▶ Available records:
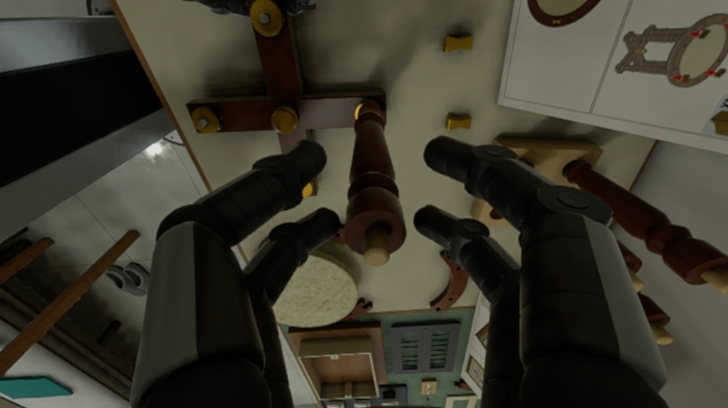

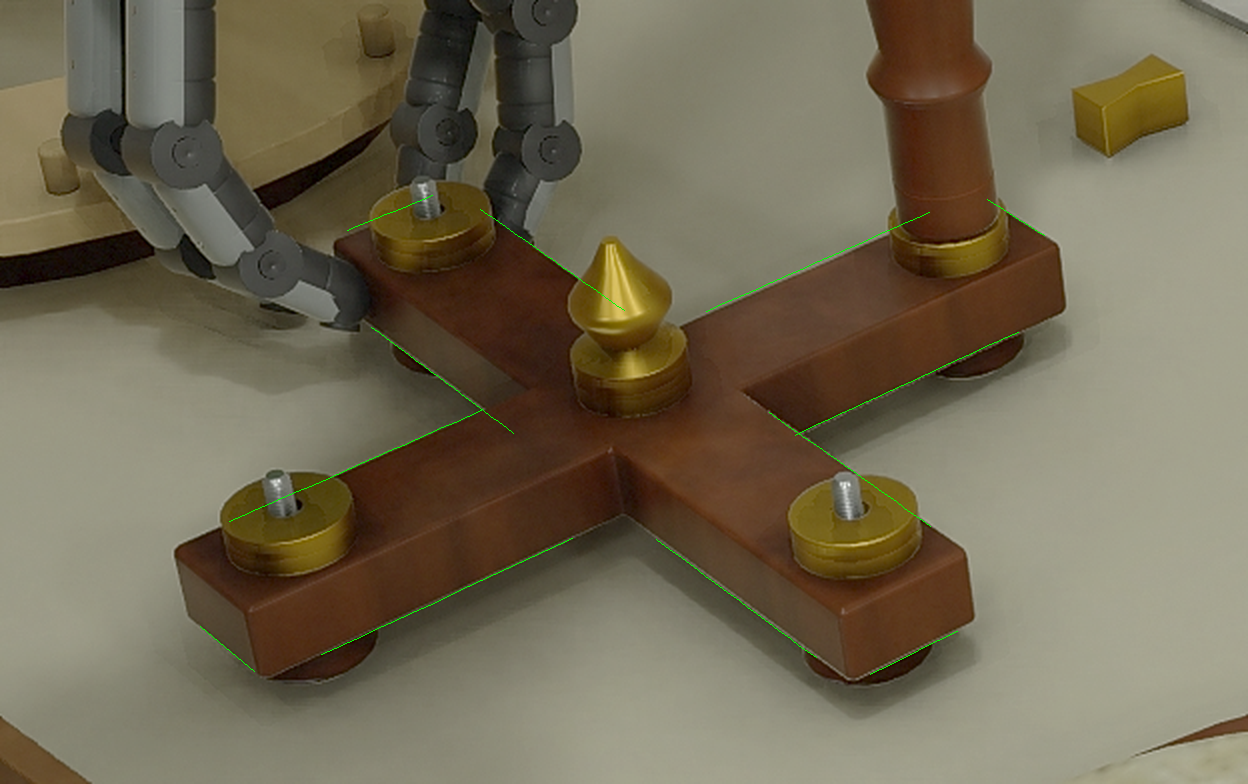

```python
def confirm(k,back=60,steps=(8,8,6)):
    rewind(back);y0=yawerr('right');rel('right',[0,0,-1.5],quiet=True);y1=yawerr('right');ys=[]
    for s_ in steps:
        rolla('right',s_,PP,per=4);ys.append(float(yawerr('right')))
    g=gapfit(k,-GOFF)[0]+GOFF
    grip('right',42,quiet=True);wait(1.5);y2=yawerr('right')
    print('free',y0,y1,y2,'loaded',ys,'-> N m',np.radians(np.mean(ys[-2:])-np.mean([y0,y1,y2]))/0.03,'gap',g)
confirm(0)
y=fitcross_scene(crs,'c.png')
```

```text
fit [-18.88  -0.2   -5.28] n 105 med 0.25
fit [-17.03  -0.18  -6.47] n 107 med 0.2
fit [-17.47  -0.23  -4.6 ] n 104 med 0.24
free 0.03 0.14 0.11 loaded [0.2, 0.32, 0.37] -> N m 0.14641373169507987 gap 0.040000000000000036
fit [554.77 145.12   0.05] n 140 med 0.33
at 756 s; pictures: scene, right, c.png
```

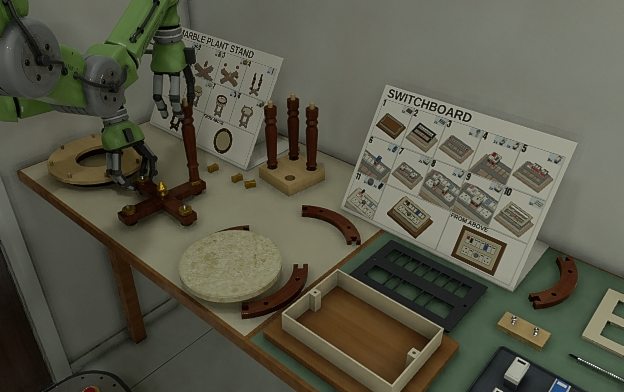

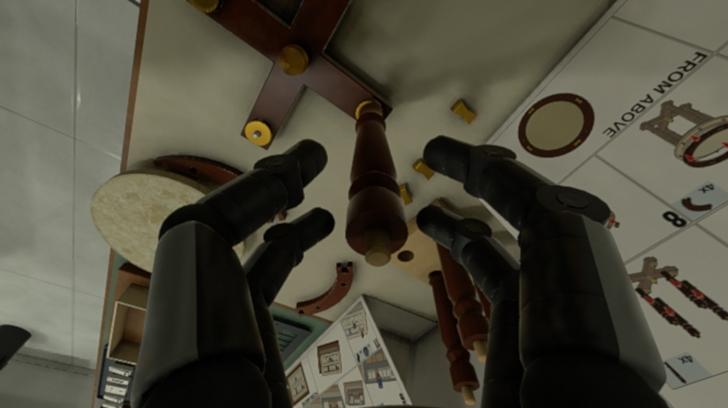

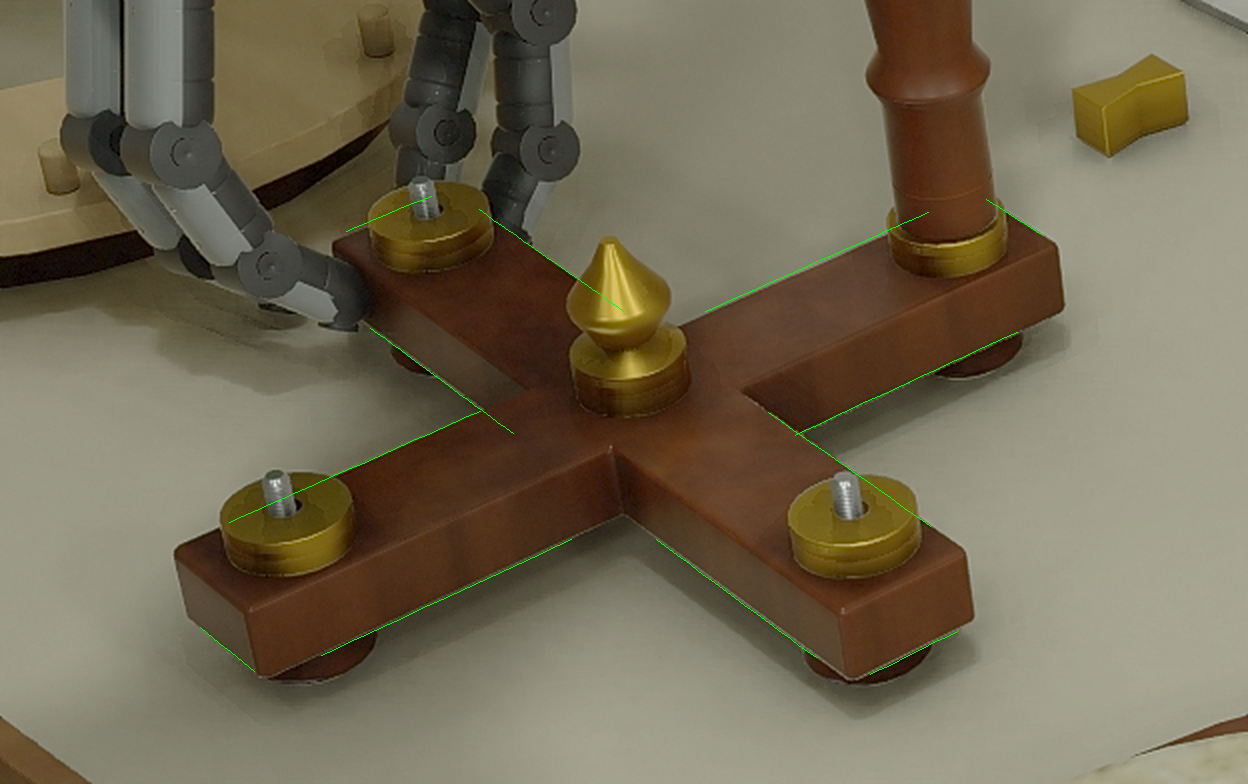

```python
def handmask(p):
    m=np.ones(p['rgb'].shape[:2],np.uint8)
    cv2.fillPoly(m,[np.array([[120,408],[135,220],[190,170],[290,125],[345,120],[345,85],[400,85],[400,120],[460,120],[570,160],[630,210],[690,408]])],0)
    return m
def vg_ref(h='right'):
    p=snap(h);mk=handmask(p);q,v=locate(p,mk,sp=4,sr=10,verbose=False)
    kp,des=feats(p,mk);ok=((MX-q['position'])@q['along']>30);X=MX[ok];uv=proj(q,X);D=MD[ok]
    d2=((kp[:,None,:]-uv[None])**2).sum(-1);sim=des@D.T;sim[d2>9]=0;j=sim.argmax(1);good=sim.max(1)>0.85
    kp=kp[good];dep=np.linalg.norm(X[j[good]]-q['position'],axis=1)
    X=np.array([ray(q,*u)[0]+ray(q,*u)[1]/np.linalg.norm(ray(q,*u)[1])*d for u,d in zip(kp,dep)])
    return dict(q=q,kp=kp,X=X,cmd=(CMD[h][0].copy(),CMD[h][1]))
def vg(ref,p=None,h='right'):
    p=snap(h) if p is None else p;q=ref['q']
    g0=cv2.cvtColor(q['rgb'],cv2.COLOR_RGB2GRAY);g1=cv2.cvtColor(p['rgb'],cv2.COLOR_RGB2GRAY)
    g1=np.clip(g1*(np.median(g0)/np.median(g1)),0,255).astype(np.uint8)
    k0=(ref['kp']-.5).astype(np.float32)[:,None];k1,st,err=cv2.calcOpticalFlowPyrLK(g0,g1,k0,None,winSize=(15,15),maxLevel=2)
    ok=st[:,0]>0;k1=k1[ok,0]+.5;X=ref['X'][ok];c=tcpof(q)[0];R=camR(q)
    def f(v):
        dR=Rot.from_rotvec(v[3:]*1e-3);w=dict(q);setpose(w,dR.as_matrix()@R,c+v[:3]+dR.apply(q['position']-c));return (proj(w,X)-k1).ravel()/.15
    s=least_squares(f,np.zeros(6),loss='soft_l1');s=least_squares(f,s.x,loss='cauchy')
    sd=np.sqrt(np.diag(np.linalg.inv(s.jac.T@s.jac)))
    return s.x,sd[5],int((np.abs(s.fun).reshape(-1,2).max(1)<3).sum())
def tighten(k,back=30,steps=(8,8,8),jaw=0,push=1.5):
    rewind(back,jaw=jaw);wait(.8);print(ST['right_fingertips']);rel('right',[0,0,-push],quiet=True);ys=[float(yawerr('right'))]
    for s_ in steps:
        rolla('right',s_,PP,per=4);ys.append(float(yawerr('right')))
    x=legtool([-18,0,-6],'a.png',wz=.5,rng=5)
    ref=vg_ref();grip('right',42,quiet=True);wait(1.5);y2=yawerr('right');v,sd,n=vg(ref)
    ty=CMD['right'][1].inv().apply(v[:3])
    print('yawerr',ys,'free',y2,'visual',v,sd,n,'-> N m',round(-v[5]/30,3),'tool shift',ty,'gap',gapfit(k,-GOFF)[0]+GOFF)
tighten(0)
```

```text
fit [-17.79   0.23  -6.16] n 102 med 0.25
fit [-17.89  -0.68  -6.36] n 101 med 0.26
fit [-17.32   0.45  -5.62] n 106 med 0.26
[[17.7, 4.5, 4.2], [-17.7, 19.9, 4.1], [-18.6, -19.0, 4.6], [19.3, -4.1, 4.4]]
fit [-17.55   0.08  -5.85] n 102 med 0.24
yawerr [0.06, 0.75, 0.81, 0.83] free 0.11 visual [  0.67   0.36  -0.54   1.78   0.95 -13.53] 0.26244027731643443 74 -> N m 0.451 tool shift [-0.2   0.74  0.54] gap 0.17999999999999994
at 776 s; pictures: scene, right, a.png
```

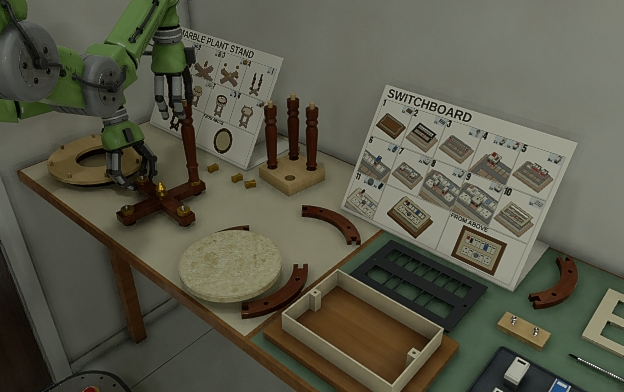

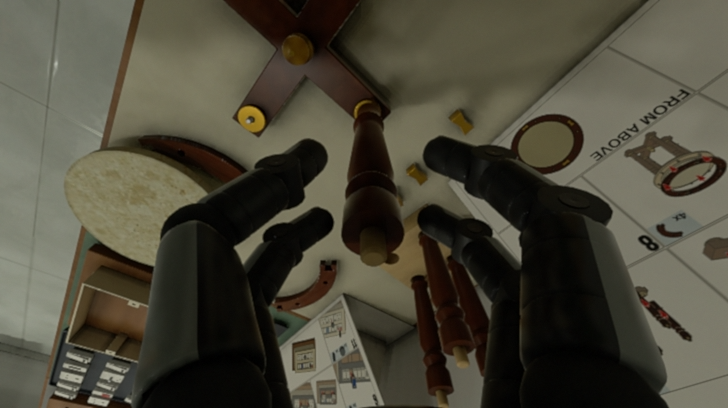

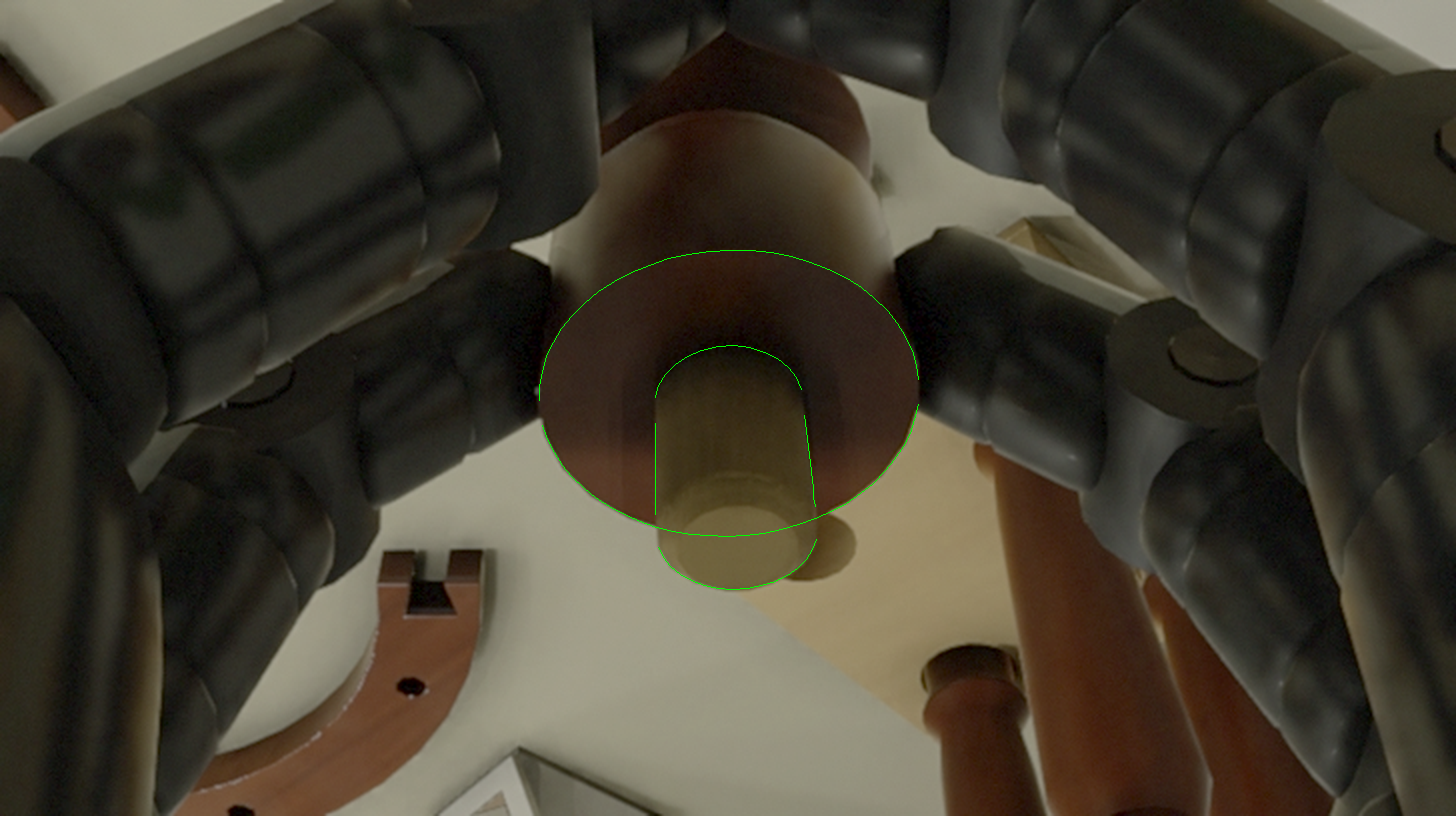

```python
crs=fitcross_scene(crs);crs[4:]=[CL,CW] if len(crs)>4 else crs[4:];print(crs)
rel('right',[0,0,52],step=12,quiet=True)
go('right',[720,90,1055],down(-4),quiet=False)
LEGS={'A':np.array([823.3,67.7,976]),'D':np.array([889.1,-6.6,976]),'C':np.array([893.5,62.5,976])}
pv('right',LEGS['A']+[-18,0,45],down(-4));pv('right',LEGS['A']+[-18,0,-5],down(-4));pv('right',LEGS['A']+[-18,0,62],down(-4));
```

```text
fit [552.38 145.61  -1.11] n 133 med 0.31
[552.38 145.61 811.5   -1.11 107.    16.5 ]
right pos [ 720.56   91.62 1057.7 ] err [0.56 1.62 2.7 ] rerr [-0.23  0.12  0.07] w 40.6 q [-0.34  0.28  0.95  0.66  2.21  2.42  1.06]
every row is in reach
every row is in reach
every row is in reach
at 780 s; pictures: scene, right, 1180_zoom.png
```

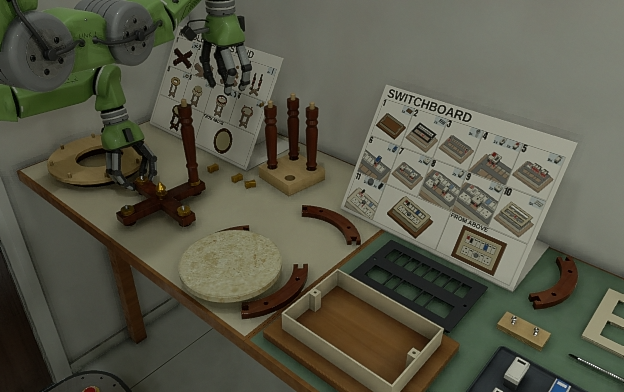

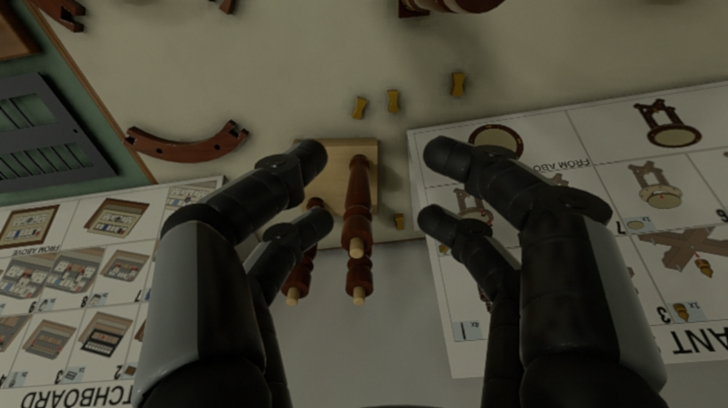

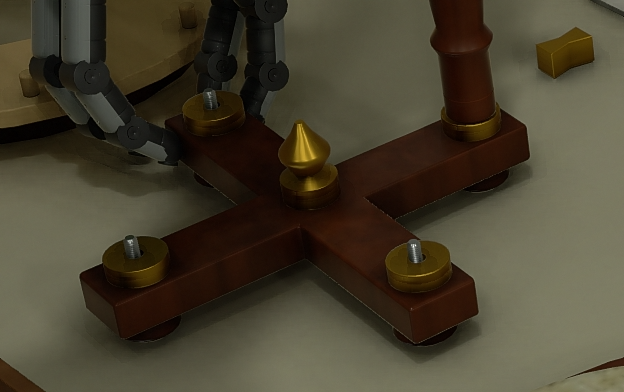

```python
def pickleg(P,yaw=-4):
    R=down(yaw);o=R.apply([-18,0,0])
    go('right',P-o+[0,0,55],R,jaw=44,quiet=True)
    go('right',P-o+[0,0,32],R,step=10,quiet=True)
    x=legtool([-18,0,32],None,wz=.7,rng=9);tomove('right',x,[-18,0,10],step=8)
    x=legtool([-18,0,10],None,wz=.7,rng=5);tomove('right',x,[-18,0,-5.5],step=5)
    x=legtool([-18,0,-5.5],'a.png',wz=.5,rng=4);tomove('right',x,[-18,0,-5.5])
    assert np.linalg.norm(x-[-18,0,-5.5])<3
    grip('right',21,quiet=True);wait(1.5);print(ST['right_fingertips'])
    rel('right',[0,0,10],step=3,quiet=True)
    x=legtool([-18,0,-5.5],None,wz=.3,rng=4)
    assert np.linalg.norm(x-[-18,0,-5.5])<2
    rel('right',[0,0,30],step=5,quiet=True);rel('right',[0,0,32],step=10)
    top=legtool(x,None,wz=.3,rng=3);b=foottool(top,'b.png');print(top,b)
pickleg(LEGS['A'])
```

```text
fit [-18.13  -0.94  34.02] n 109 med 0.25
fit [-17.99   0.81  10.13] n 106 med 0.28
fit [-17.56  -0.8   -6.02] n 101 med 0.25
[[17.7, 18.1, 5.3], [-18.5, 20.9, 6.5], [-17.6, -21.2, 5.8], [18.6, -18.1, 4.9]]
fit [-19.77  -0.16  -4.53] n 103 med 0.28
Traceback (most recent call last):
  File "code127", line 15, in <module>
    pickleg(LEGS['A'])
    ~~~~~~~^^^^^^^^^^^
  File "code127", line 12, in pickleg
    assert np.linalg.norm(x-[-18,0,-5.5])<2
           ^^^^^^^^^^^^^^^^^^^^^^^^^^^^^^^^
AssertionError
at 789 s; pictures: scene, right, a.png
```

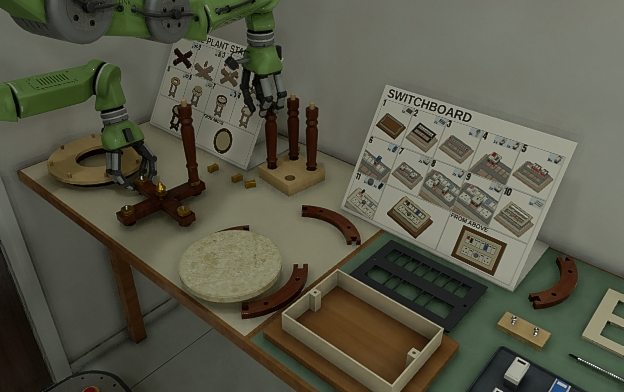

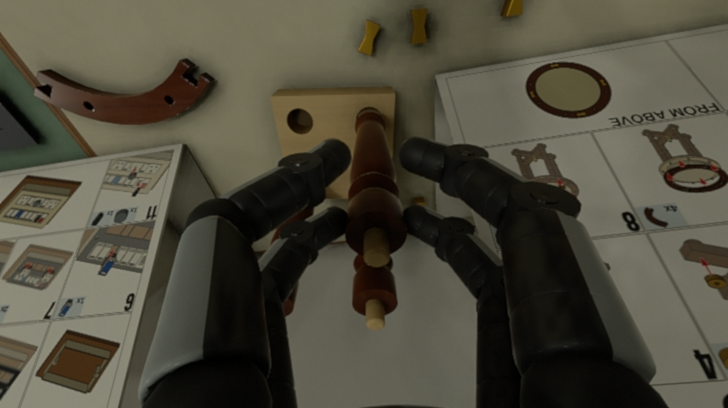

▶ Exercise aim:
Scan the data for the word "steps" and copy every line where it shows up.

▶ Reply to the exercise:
def confirm(k,back=60,steps=(8,8,6)):
    for s_ in steps:
def tighten(k,back=30,steps=(8,8,8),jaw=0,push=1.5):
    for s_ in steps:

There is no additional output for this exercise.